Nanomagnets are <100 nanometers in size and have just one domain, meaning that all their magnetic moments are pointing in the same direction. They’re very useful because their magnetic fields can easily be aligned in a particular direction. Imagine a wire of nanomagnets where the individual fields are pointing either up or down, essentially replicating binary. Thus, they can potentially be used in computers to replace silicon-based semiconductors.
Dave’s Project
My grad mentor Dave fabricated permalloy nanomagnets of ~100nm in lines of 20 or so and imaged them using a magnetic force microscope (MFM). Lined up this way, the magnetic fields were made to point up or down by simply triggering the first magnet in the series. A domino-like effect took place and unaligned nanomagnets became fixed, pointing in alternating directions. The end result was a series of magnetic domains in an up-down-up-down pattern.
My goal was to see if there were any errors in the domino effect; that is, if there were any sequences in the chains that were up-up or down-down.
I used MATLAB to process the images from the MFM and detect anomalous patterns, i.e. anything that was not a nicely alternating sequence.
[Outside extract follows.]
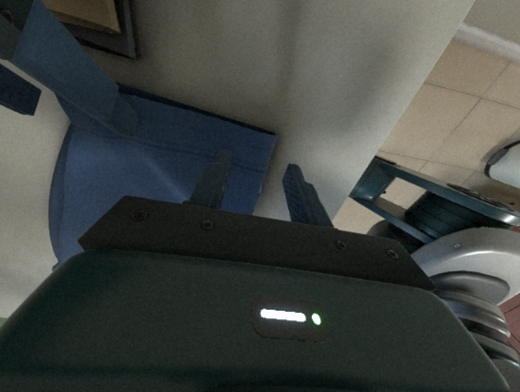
The problem was, there was so much noise in the image that simply looking at the color intensities across the image wouldn’t cut it — there was too much ambiguity across pixels.
We had to minimize the noise to get a consistently accurate reading of the nanomagnets. So, with Dave’s help, I used fast Fourier transforms to isolate the color profile going across the image.
It worked beautifully, and actually helped us identify a trend — the errors were occurring in the second half of the chain. We suspected that there were potentially some environmental/thermal perturbations destabilizing the domino flow. Perhaps a more tightly controlled environment or different spacing would help improve this process.
All in all, an incredible learning experience; a great first foray into lab research that taught me how to ask questions and come up with even more questions. I learned some MATLAB, helped fabricate nanomagnets and image them at Lawrence Berkeley National Labs (in this great building called the Foundry that’s shaped like a cantilever and hangs off the edge of a hill), and ate plenty of delicious potato puffs from Gregoire. Totally worth it.